The TROY project: II. Multi-technique constraints on exotrojans in nine planetary systems
J. Lillo-Box, A. Leleu, H. Parviainen, P. Figueira, M. Mallonn, A.C.M., Correia, N.C. Santos, P. Robutel, M. Lendl, H.M.J. Boffin, J.P. Faria, D., Barrado, J. Neal

TL;DR
This study combines multiple observational techniques to search for exotrojans in nine exoplanet systems, setting upper mass limits and finding no definitive evidence of such bodies.
Contribution
It introduces a multi-technique observational approach to constrain the existence of planet-size exotrojans in close-in exoplanet systems.
Findings
No clear evidence of exotrojans in the nine systems.
Upper mass limits in the super-Earth regime for six systems.
Constraints on trojan parameters based on combined observational data.
Abstract
Co-orbital bodies are the byproduct of planet formation and evolution, as we know from the Solar System.
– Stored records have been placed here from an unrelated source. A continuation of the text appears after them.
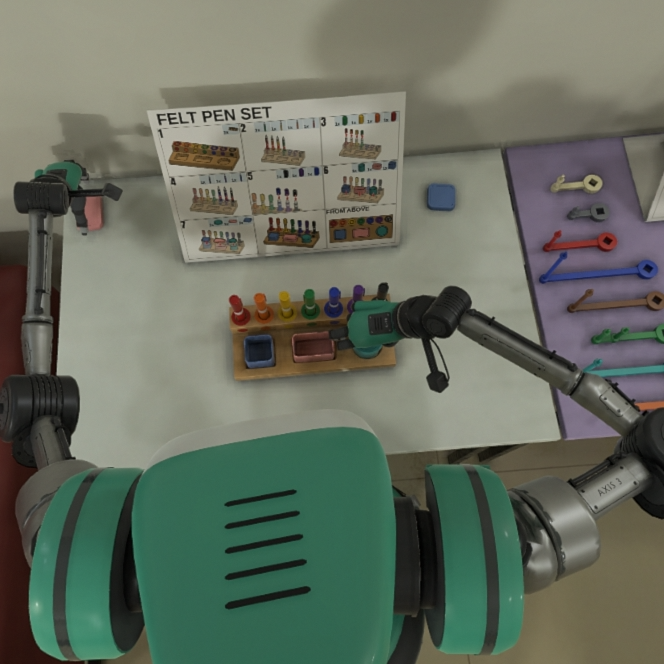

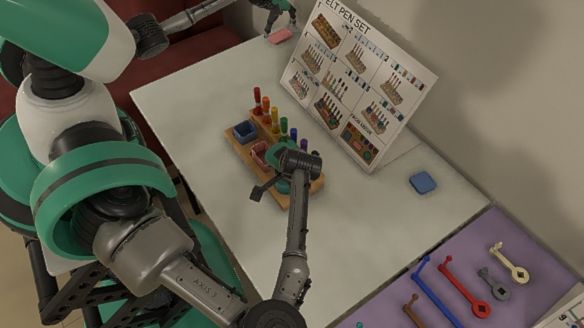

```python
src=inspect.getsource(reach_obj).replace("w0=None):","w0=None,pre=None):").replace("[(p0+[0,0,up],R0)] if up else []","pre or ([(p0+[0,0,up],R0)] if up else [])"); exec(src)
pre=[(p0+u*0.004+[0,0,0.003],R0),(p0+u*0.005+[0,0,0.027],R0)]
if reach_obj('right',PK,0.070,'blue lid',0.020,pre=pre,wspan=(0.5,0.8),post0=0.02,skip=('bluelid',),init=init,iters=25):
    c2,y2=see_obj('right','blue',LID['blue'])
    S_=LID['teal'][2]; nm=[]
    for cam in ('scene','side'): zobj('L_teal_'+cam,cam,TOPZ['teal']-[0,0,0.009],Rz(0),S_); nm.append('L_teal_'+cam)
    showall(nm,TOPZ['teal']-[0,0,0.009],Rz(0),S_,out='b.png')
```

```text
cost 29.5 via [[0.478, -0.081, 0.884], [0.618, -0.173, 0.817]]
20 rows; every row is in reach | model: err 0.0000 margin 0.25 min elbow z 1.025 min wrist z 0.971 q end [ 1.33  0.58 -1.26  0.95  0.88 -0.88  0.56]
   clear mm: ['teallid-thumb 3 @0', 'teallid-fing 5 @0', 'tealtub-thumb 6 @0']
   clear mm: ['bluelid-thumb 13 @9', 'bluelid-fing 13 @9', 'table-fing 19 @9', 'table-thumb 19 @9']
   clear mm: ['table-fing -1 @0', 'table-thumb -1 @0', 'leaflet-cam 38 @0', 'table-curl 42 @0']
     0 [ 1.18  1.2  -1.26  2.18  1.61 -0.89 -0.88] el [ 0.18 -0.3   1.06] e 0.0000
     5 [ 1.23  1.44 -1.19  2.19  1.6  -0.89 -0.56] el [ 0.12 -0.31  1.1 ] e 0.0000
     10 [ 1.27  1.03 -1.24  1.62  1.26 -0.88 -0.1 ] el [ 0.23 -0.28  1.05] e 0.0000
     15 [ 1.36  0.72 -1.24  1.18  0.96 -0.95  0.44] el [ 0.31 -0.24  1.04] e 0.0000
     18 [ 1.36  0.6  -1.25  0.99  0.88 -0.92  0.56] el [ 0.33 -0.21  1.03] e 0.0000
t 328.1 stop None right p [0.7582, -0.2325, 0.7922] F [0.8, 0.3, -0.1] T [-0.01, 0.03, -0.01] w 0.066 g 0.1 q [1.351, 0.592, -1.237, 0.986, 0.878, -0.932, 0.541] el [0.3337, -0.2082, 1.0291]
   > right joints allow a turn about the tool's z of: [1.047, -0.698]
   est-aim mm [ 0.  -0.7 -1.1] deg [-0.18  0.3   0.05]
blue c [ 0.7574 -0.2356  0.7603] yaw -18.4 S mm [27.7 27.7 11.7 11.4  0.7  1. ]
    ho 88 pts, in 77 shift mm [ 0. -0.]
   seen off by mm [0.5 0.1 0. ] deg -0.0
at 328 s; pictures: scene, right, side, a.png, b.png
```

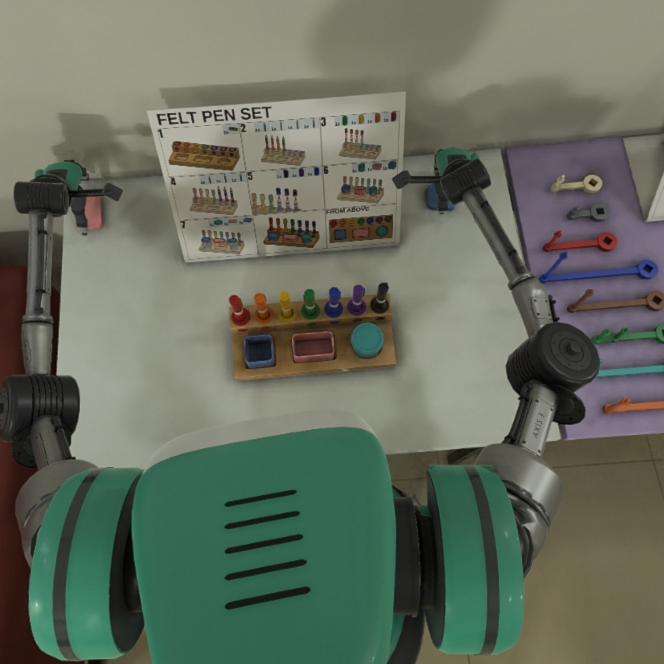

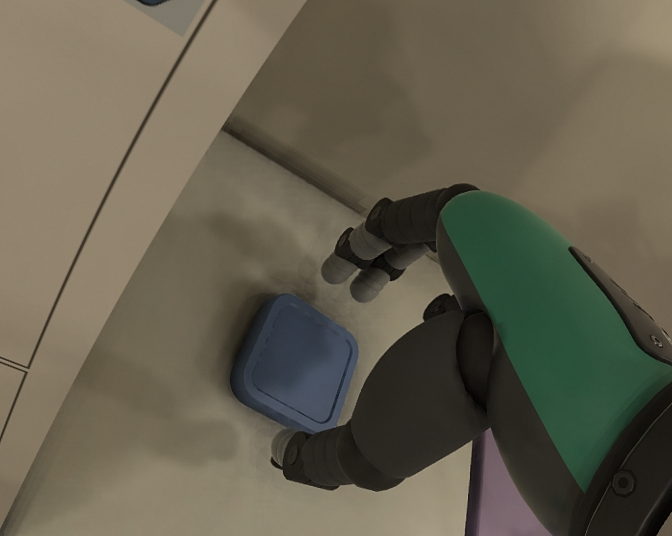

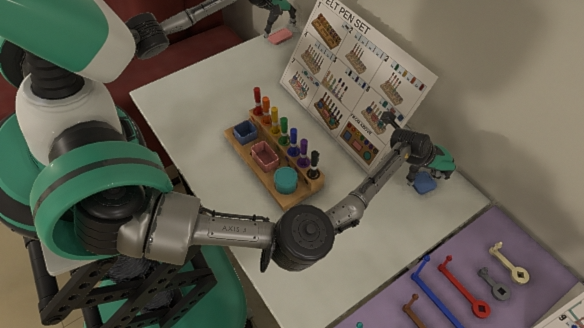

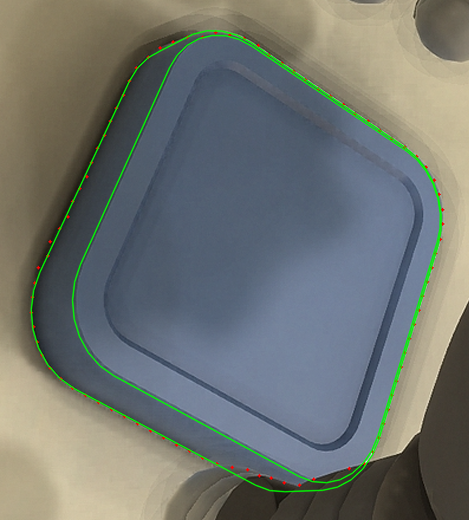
Although planet-size co-orbitals do not exists in our planetary system, dynamical studies show that they can remain stable for long periods of time in the gravitational well of massive planets. Should they exist, their detection is feasible with the current instrumentation. In this paper, we present new ground-based observations searching for these bodies co-orbiting with nine close-in (P<5 days) planets, using different observing techniques. The combination of all of them allows us to restrict the parameter space of any possible trojan in the system. We use multi-technique observations (radial velocity, precision photometry and transit timing variations), both newly acquired in the context of the TROY project and publicly available, to constrain the presence of planet-size trojans…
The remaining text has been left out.